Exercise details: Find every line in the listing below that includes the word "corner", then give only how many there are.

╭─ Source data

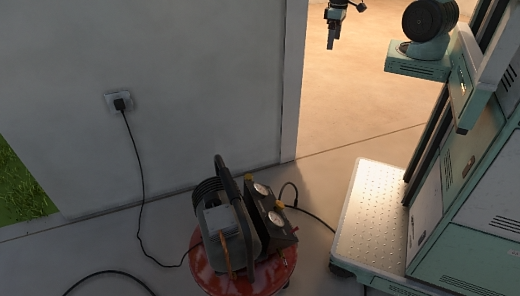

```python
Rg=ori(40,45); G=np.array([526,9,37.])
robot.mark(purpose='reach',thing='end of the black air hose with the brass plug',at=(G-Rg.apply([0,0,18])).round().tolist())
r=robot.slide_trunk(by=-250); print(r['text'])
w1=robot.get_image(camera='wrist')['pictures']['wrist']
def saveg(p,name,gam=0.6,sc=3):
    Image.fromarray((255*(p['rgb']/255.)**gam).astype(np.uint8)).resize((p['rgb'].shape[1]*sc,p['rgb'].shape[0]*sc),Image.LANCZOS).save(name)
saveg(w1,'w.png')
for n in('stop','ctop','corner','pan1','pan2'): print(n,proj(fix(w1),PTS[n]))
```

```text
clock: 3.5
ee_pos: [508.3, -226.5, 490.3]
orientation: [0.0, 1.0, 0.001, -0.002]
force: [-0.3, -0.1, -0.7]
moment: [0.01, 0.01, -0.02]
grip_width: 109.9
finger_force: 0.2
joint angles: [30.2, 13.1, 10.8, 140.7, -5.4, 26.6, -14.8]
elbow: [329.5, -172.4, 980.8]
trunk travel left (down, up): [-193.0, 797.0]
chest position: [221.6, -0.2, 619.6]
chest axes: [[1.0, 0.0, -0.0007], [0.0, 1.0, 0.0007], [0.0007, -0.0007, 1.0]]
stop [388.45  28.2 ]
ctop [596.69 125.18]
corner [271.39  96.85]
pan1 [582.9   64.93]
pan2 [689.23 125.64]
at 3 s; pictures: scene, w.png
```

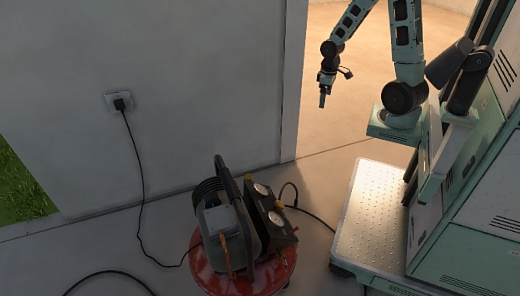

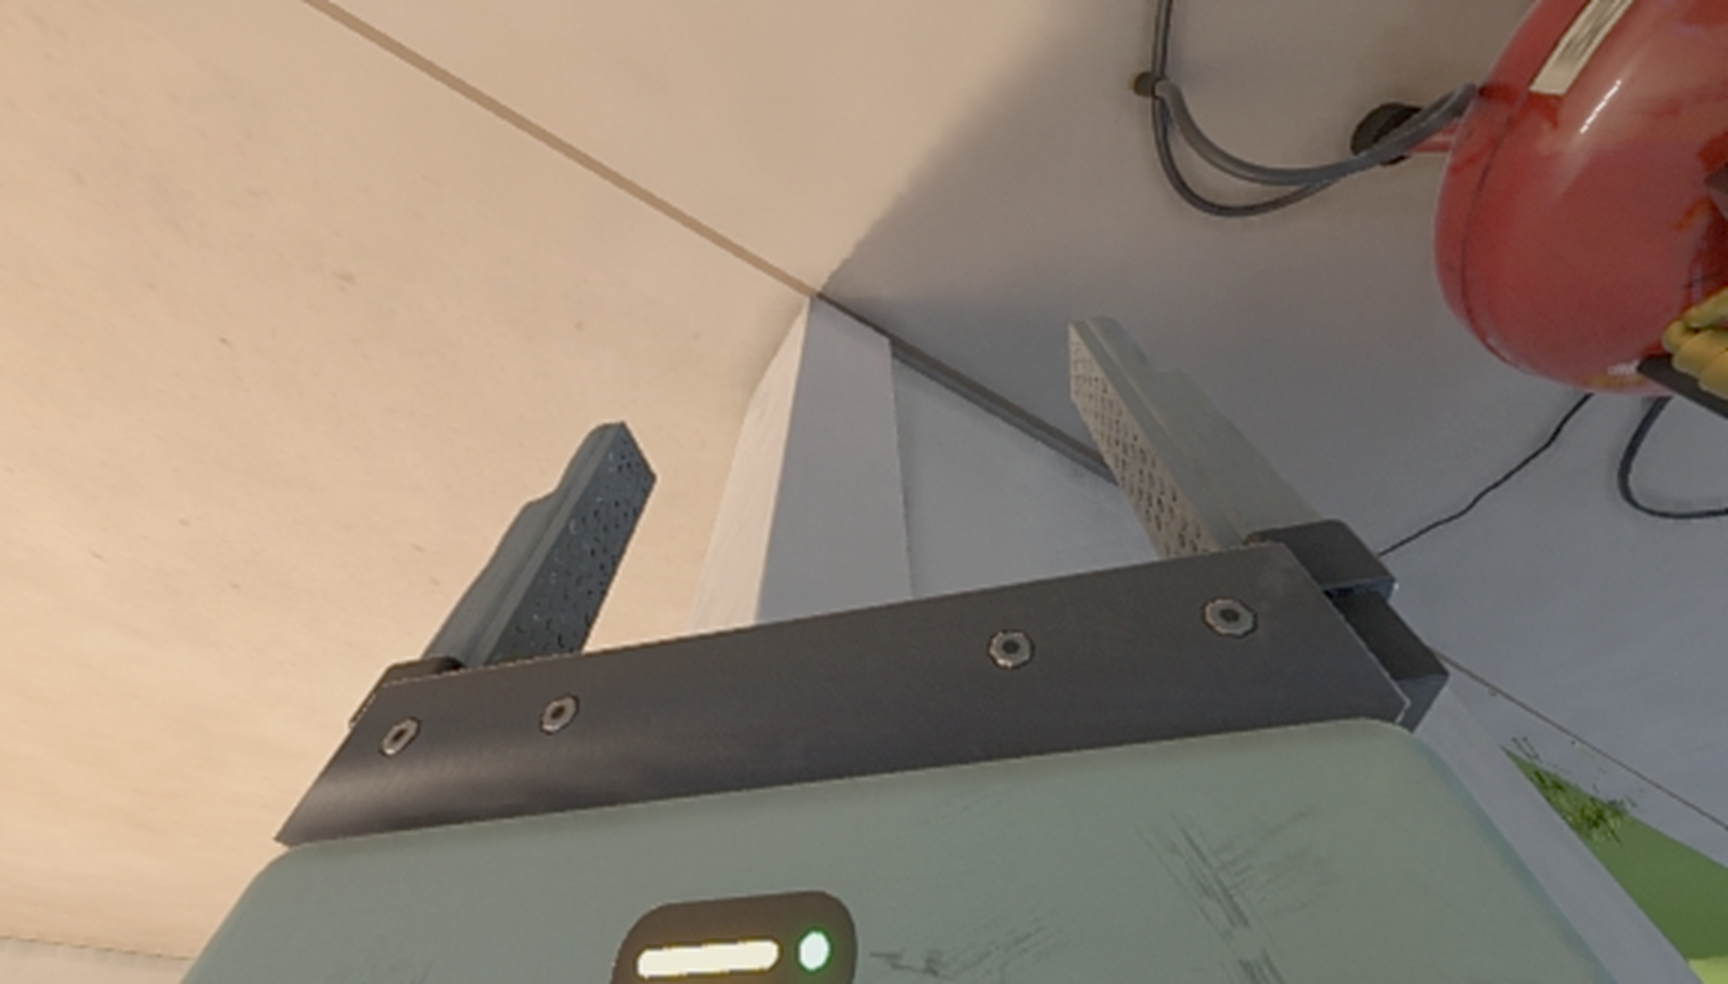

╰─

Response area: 2